Dungeons & Dragons[edit | edit source]
In Dungeons & Dragons, the Spectre has historically taken the European spelling; 4e-5e has gone more 'mrrrken, for whatever reason. However you spell it this is just a powerful Wraith with twice the energy-drain. As late as 1977, Eric Holmes acknowledged that this was the ring-wraith, the "Nazgul of Tolkien" - i.e., as with the Balrog, the Lawyers had told TSR to file off those serials. If a Spectre kills you, you become a weakened Spectre yourself - heavily implied, that your undead spirit takes Wraith stats.
It arose in the first Monster Manual and the Eric Holmes 1977 box-set: the one bundled with B1, rather than with B2. In those ancient days, Holmes implied you could turn them on an 11-12 roll on 2d6 (=1 in 12, yay math) at fifth level; AD&D's "Matrix for Clerics Affecting Undead" (DMG matrix "III.") agreed, but boosting to 20 on a d20.

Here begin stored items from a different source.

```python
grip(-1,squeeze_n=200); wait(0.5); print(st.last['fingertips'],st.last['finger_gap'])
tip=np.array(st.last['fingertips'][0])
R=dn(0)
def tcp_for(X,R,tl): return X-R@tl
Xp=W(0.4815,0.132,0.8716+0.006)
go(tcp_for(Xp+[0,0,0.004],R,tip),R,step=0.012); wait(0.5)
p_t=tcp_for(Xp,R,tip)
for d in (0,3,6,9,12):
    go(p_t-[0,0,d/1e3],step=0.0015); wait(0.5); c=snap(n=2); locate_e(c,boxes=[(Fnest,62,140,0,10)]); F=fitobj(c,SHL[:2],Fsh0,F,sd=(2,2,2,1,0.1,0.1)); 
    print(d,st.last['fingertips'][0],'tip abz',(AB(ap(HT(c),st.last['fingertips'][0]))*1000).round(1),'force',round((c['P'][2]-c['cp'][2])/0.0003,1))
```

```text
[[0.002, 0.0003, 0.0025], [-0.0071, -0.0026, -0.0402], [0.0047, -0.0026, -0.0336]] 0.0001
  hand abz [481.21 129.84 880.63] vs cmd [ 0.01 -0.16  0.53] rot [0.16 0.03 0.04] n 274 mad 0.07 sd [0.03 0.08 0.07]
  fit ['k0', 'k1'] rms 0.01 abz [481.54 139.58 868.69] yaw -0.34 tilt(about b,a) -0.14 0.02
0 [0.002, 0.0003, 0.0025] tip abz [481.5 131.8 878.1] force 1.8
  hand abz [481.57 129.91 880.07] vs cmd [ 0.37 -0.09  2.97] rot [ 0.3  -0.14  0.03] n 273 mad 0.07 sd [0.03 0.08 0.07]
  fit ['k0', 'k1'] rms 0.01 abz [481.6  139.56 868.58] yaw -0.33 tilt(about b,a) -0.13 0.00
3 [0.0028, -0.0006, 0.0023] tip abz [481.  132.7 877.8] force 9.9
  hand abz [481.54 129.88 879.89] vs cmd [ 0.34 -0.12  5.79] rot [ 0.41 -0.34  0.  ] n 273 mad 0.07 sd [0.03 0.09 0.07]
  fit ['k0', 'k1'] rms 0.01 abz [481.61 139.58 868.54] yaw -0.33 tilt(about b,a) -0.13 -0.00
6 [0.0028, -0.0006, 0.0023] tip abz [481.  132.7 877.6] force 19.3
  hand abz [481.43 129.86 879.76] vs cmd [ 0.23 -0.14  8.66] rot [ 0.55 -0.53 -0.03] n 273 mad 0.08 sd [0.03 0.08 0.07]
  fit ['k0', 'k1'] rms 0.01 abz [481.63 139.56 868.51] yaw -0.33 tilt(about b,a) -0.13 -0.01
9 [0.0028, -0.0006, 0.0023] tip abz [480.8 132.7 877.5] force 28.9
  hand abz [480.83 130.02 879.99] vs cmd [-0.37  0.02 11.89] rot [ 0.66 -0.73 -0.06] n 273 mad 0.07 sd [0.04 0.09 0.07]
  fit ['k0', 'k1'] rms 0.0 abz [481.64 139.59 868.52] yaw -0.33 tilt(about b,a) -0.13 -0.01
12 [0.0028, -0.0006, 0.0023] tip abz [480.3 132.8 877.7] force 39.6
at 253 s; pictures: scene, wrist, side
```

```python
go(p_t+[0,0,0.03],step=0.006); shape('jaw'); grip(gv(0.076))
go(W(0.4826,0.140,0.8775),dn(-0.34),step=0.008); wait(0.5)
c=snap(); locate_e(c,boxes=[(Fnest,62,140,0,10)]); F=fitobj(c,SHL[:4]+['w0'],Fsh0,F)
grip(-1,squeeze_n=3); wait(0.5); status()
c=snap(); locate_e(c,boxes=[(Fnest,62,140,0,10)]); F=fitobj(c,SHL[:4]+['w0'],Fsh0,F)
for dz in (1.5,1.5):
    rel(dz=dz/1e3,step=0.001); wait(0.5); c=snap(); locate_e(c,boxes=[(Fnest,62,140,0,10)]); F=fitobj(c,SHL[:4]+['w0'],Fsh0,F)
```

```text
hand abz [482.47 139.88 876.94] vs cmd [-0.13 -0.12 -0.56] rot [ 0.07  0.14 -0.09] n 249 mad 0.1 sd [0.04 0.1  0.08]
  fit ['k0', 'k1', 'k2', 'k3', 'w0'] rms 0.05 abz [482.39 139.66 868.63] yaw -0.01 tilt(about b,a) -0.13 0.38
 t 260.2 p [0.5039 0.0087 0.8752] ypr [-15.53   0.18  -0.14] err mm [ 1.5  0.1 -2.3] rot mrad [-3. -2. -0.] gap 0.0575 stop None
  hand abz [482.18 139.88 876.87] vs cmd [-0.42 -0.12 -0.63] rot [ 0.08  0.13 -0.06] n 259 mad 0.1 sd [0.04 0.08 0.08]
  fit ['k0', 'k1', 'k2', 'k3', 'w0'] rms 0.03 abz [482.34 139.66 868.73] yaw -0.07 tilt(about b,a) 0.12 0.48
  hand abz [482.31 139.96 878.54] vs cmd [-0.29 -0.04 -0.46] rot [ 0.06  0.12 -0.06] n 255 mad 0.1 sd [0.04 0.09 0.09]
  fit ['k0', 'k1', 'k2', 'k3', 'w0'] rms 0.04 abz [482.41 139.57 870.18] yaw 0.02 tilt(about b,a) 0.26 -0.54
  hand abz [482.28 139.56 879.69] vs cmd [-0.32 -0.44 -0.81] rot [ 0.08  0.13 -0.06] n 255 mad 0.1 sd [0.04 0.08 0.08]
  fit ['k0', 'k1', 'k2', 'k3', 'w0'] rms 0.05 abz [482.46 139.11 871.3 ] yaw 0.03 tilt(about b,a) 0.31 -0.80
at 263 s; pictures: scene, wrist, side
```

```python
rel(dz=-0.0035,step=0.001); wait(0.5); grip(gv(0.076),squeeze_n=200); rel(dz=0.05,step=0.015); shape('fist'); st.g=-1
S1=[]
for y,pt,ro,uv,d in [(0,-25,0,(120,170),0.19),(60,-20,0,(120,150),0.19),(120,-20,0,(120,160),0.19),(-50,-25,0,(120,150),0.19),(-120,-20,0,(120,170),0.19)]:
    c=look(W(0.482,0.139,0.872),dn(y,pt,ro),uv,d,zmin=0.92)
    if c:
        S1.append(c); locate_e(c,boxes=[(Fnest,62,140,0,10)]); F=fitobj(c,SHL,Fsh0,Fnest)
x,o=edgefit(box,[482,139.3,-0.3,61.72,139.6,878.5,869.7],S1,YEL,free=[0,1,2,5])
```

The Spectre will fuck up your party at 6th level, so one of them is a boss monster in X3: Curse of Xanathon. At higher level, the Restoration spell takes the edge off. At 6th (rather, 4th) the local priests can probably hook you up if you'd got the damage in the course of doing good - completing X3 assuredly counts.
How a Spectre doesn't just sail into town one night and make a Wraithopolis under his command is a problem that must be solved by any worldbuilder. Having them all as Nazgûl subject to a Dark Lord's command, which cannot exist independently, was Tolkien's solution (also the Nazgûl could only infect someone else with a Morgûl Blade which you can't exactly order on Amazon). In the Known World of the Expert series, that is more-or-less what one Spectre crew sets out to DO in one setpiece of X10.
Gallery[edit | edit source]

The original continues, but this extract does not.